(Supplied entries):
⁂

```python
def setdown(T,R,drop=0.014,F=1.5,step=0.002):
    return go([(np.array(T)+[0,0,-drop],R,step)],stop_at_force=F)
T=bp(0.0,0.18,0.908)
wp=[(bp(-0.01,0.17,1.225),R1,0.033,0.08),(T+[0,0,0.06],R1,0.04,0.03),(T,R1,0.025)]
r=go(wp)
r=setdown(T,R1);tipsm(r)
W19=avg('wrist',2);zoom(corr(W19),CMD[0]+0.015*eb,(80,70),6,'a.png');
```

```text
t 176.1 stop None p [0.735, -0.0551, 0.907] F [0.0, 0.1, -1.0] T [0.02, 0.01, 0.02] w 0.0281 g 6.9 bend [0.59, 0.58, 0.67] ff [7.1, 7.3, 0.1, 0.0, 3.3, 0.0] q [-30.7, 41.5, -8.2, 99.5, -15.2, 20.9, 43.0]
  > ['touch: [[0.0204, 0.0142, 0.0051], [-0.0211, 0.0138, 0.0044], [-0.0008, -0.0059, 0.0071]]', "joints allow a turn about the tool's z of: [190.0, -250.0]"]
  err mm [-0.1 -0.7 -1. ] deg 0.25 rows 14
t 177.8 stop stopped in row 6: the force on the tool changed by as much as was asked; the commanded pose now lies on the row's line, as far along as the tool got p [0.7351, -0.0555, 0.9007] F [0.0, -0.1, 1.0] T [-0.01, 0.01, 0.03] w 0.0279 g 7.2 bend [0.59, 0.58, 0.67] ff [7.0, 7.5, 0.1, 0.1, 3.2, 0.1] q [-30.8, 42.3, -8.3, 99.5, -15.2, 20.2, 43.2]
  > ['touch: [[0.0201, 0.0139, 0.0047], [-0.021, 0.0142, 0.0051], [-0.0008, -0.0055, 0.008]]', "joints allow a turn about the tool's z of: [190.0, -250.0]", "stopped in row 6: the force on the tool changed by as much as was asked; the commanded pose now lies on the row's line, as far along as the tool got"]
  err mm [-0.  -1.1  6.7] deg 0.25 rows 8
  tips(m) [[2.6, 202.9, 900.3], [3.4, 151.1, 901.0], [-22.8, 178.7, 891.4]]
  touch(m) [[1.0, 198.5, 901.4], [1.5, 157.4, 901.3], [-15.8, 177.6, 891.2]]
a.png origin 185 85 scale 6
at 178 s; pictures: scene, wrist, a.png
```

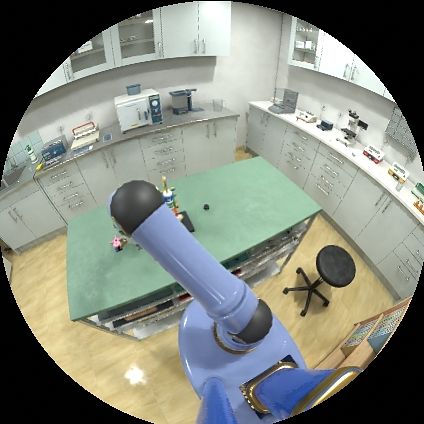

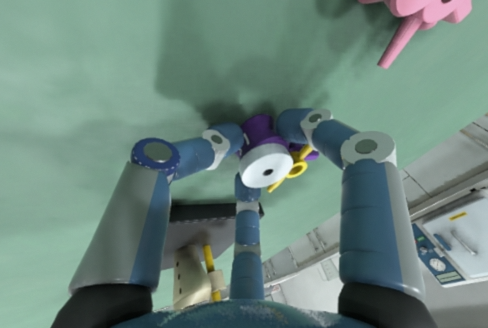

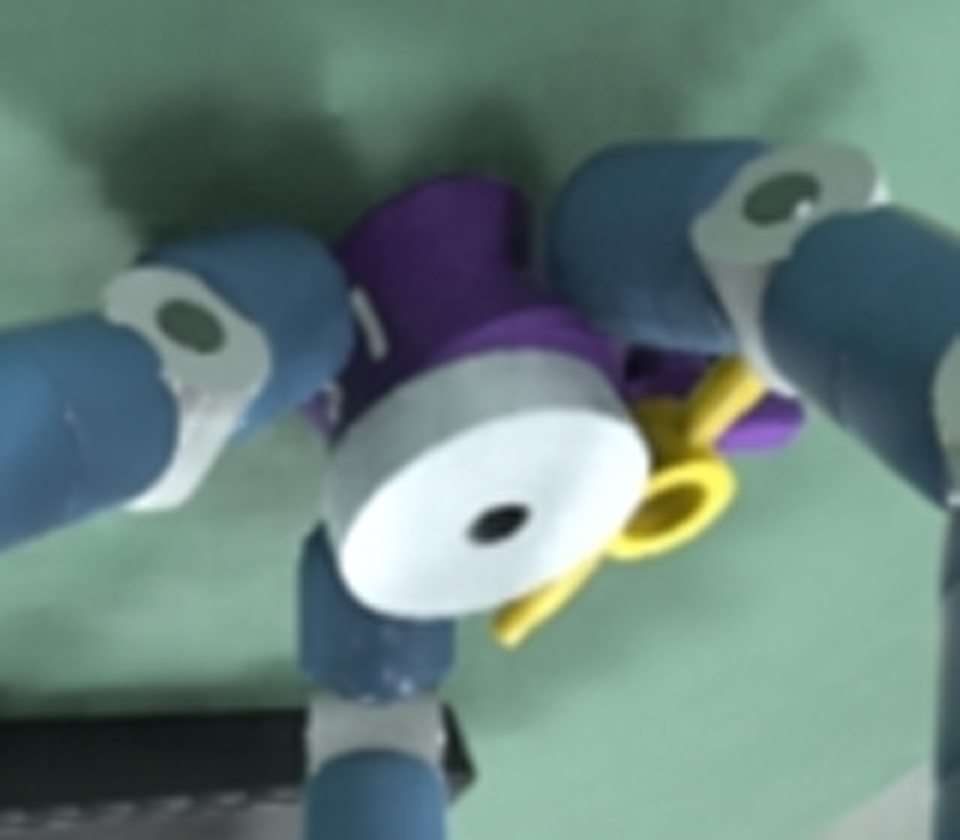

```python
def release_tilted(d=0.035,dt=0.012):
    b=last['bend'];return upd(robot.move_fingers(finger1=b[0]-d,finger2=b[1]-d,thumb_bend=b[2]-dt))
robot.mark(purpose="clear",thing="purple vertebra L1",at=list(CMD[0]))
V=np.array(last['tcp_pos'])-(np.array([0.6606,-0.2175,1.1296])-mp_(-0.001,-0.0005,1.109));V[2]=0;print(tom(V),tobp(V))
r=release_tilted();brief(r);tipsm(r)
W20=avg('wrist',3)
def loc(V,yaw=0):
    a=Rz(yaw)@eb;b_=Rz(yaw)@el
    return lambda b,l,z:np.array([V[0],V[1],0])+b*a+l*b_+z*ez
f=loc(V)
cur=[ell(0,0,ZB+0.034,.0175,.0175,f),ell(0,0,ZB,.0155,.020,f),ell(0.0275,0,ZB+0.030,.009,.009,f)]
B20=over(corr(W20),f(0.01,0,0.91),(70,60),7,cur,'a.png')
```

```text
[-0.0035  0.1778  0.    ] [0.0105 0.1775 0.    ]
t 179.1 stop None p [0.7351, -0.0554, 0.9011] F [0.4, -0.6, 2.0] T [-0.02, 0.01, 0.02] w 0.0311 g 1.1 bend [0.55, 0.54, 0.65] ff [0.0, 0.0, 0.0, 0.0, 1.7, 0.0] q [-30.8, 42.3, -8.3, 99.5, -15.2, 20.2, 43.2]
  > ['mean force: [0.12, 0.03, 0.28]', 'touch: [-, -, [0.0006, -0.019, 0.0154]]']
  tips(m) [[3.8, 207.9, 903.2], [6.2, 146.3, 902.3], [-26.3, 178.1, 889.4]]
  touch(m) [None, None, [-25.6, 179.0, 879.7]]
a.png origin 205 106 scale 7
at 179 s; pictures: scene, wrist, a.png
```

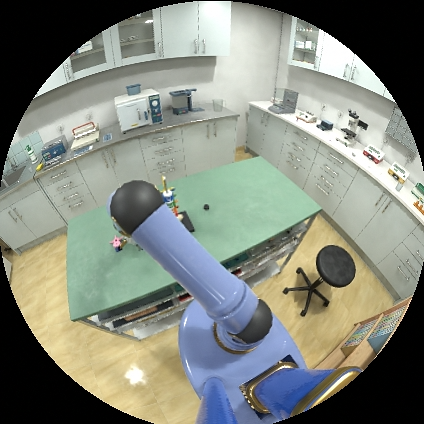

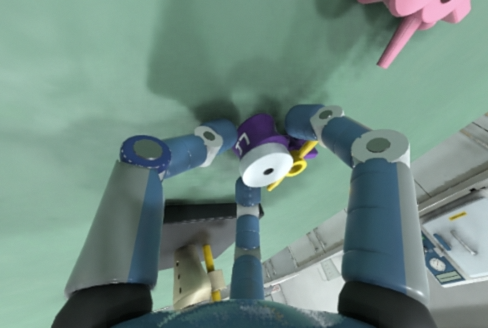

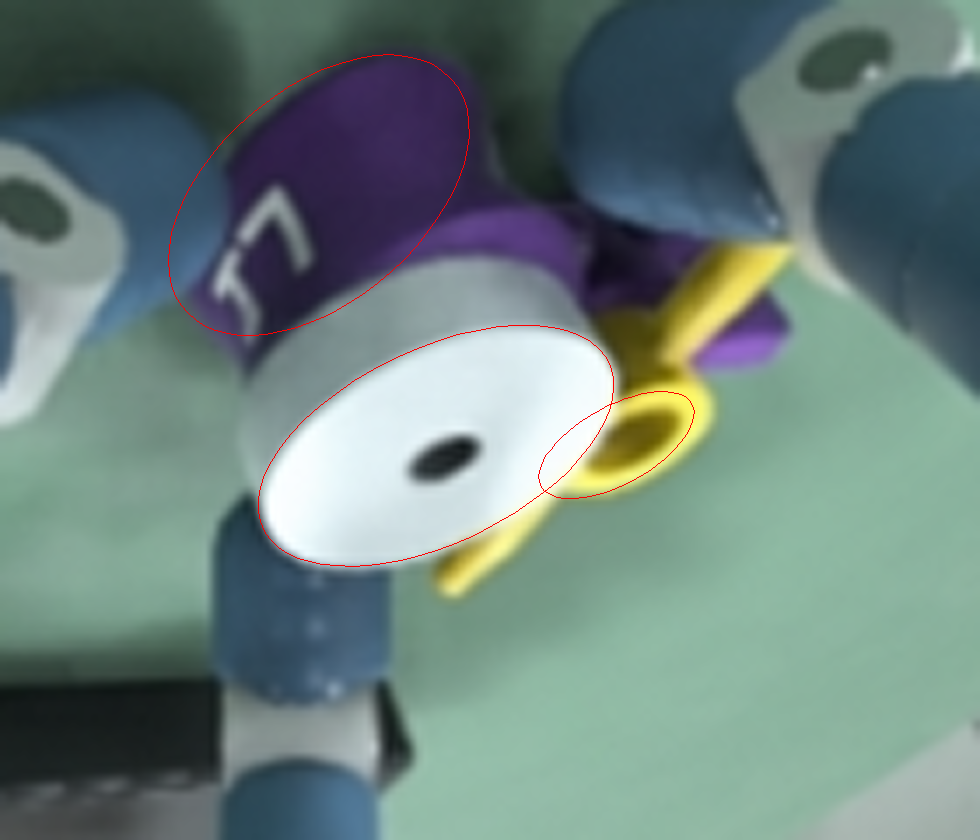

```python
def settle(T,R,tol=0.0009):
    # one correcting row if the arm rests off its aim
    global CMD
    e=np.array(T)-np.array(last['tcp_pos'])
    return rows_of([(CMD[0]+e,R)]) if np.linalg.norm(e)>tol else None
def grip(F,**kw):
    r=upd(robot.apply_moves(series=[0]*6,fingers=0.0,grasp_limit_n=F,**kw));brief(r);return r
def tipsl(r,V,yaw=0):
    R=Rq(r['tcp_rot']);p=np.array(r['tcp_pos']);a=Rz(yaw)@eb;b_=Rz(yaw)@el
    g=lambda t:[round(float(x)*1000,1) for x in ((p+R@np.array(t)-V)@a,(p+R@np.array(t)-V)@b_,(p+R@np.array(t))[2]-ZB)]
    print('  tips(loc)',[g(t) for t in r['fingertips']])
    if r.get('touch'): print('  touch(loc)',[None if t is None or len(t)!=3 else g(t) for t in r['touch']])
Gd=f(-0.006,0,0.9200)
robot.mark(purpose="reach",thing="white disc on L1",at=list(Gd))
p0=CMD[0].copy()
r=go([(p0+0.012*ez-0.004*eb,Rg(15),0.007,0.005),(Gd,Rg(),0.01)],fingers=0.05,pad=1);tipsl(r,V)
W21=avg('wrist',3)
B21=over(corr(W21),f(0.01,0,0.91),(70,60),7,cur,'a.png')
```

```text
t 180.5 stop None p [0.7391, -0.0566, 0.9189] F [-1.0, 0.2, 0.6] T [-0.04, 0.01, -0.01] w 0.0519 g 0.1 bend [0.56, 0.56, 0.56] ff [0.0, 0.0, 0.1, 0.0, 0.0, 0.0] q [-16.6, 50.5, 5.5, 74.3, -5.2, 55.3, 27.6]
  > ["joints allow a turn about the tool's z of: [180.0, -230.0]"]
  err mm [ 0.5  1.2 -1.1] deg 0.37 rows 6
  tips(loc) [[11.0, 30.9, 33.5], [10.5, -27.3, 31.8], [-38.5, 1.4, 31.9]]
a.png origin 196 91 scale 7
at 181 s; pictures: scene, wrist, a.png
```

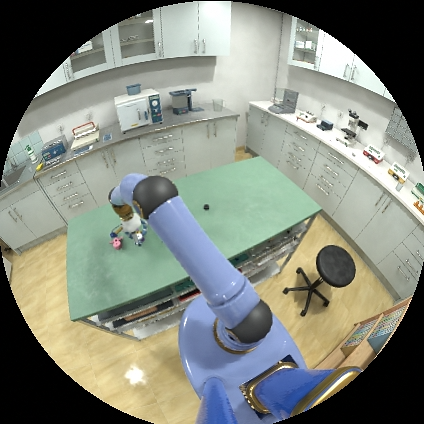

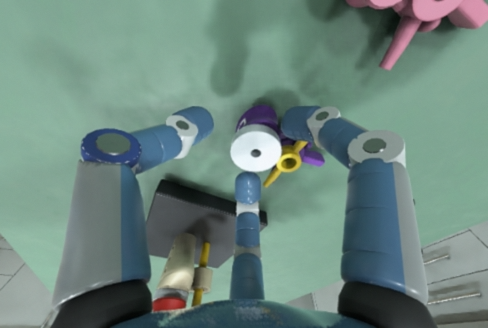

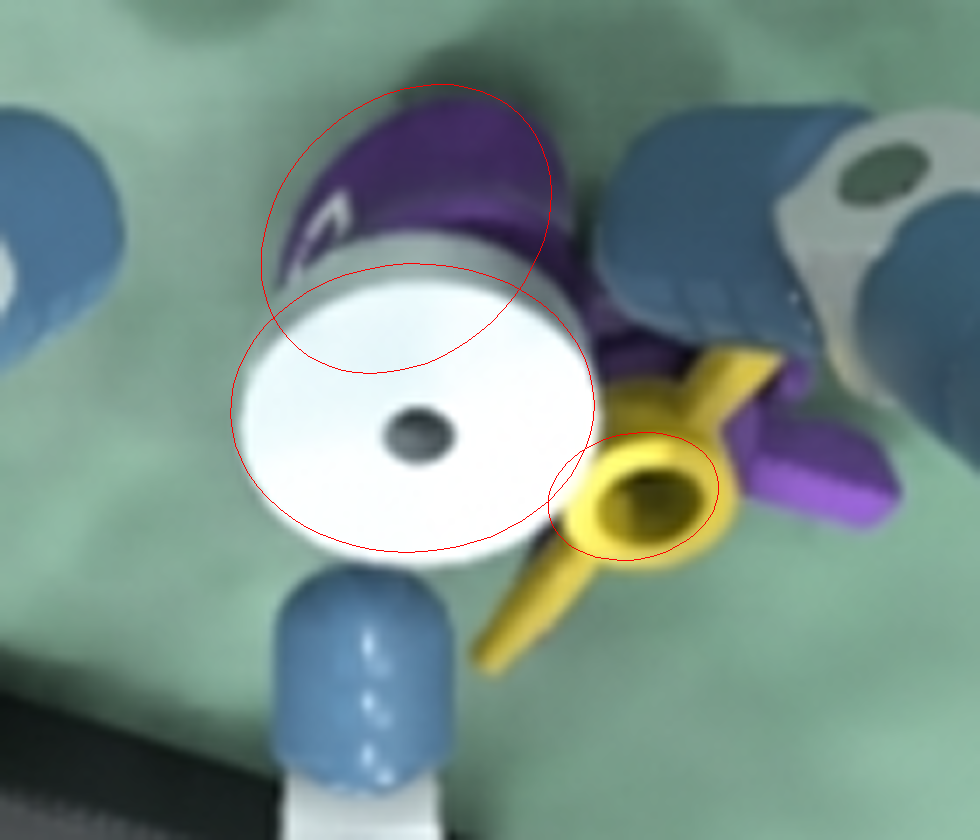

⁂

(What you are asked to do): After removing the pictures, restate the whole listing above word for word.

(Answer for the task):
```python
def setdown(T,R,drop=0.014,F=1.5,step=0.002):
    return go([(np.array(T)+[0,0,-drop],R,step)],stop_at_force=F)
T=bp(0.0,0.18,0.908)
wp=[(bp(-0.01,0.17,1.225),R1,0.033,0.08),(T+[0,0,0.06],R1,0.04,0.03),(T,R1,0.025)]
r=go(wp)
r=setdown(T,R1);tipsm(r)
W19=avg('wrist',2);zoom(corr(W19),CMD[0]+0.015*eb,(80,70),6,'a.png');
```

```text
t 176.1 stop None p [0.735, -0.0551, 0.907] F [0.0, 0.1, -1.0] T [0.02, 0.01, 0.02] w 0.0281 g 6.9 bend [0.59, 0.58, 0.67] ff [7.1, 7.3, 0.1, 0.0, 3.3, 0.0] q [-30.7, 41.5, -8.2, 99.5, -15.2, 20.9, 43.0]
  > ['touch: [[0.0204, 0.0142, 0.0051], [-0.0211, 0.0138, 0.0044], [-0.0008, -0.0059, 0.0071]]', "joints allow a turn about the tool's z of: [190.0, -250.0]"]
  err mm [-0.1 -0.7 -1. ] deg 0.25 rows 14
t 177.8 stop stopped in row 6: the force on the tool changed by as much as was asked; the commanded pose now lies on the row's line, as far along as the tool got p [0.7351, -0.0555, 0.9007] F [0.0, -0.1, 1.0] T [-0.01, 0.01, 0.03] w 0.0279 g 7.2 bend [0.59, 0.58, 0.67] ff [7.0, 7.5, 0.1, 0.1, 3.2, 0.1] q [-30.8, 42.3, -8.3, 99.5, -15.2, 20.2, 43.2]
  > ['touch: [[0.0201, 0.0139, 0.0047], [-0.021, 0.0142, 0.0051], [-0.0008, -0.0055, 0.008]]', "joints allow a turn about the tool's z of: [190.0, -250.0]", "stopped in row 6: the force on the tool changed by as much as was asked; the commanded pose now lies on the row's line, as far along as the tool got"]
  err mm [-0.  -1.1  6.7] deg 0.25 rows 8
  tips(m) [[2.6, 202.9, 900.3], [3.4, 151.1, 901.0], [-22.8, 178.7, 891.4]]
  touch(m) [[1.0, 198.5, 901.4], [1.5, 157.4, 901.3], [-15.8, 177.6, 891.2]]
a.png origin 185 85 scale 6
at 178 s; pictures: scene, wrist, a.png
```




```python
def release_tilted(d=0.035,dt=0.012):
    b=last['bend'];return upd(robot.move_fingers(finger1=b[0]-d,finger2=b[1]-d,thumb_bend=b[2]-dt))
robot.mark(purpose="clear",thing="purple vertebra L1",at=list(CMD[0]))
V=np.array(last['tcp_pos'])-(np.array([0.6606,-0.2175,1.1296])-mp_(-0.001,-0.0005,1.109));V[2]=0;print(tom(V),tobp(V))
r=release_tilted();brief(r);tipsm(r)
W20=avg('wrist',3)
def loc(V,yaw=0):
    a=Rz(yaw)@eb;b_=Rz(yaw)@el
    return lambda b,l,z:np.array([V[0],V[1],0])+b*a+l*b_+z*ez
f=loc(V)
cur=[ell(0,0,ZB+0.034,.0175,.0175,f),ell(0,0,ZB,.0155,.020,f),ell(0.0275,0,ZB+0.030,.009,.009,f)]
B20=over(corr(W20),f(0.01,0,0.91),(70,60),7,cur,'a.png')
```

```text
[-0.0035  0.1778  0.    ] [0.0105 0.1775 0.    ]
t 179.1 stop None p [0.7351, -0.0554, 0.9011] F [0.4, -0.6, 2.0] T [-0.02, 0.01, 0.02] w 0.0311 g 1.1 bend [0.55, 0.54, 0.65] ff [0.0, 0.0, 0.0, 0.0, 1.7, 0.0] q [-30.8, 42.3, -8.3, 99.5, -15.2, 20.2, 43.2]
  > ['mean force: [0.12, 0.03, 0.28]', 'touch: [-, -, [0.0006, -0.019, 0.0154]]']
  tips(m) [[3.8, 207.9, 903.2], [6.2, 146.3, 902.3], [-26.3, 178.1, 889.4]]
  touch(m) [None, None, [-25.6, 179.0, 879.7]]
a.png origin 205 106 scale 7
at 179 s; pictures: scene, wrist, a.png
```




```python
def settle(T,R,tol=0.0009):
    # one correcting row if the arm rests off its aim
    global CMD
    e=np.array(T)-np.array(last['tcp_pos'])
    return rows_of([(CMD[0]+e,R)]) if np.linalg.norm(e)>tol else None
def grip(F,**kw):
    r=upd(robot.apply_moves(series=[0]*6,fingers=0.0,grasp_limit_n=F,**kw));brief(r);return r
def tipsl(r,V,yaw=0):
    R=Rq(r['tcp_rot']);p=np.array(r['tcp_pos']);a=Rz(yaw)@eb;b_=Rz(yaw)@el
    g=lambda t:[round(float(x)*1000,1) for x in ((p+R@np.array(t)-V)@a,(p+R@np.array(t)-V)@b_,(p+R@np.array(t))[2]-ZB)]
    print('  tips(loc)',[g(t) for t in r['fingertips']])
    if r.get('touch'): print('  touch(loc)',[None if t is None or len(t)!=3 else g(t) for t in r['touch']])
Gd=f(-0.006,0,0.9200)
robot.mark(purpose="reach",thing="white disc on L1",at=list(Gd))
p0=CMD[0].copy()
r=go([(p0+0.012*ez-0.004*eb,Rg(15),0.007,0.005),(Gd,Rg(),0.01)],fingers=0.05,pad=1);tipsl(r,V)
W21=avg('wrist',3)
B21=over(corr(W21),f(0.01,0,0.91),(70,60),7,cur,'a.png')
```

```text
t 180.5 stop None p [0.7391, -0.0566, 0.9189] F [-1.0, 0.2, 0.6] T [-0.04, 0.01, -0.01] w 0.0519 g 0.1 bend [0.56, 0.56, 0.56] ff [0.0, 0.0, 0.1, 0.0, 0.0, 0.0] q [-16.6, 50.5, 5.5, 74.3, -5.2, 55.3, 27.6]
  > ["joints allow a turn about the tool's z of: [180.0, -230.0]"]
  err mm [ 0.5  1.2 -1.1] deg 0.37 rows 6
  tips(loc) [[11.0, 30.9, 33.5], [10.5, -27.3, 31.8], [-38.5, 1.4, 31.9]]
a.png origin 196 91 scale 7
at 181 s; pictures: scene, wrist, a.png
```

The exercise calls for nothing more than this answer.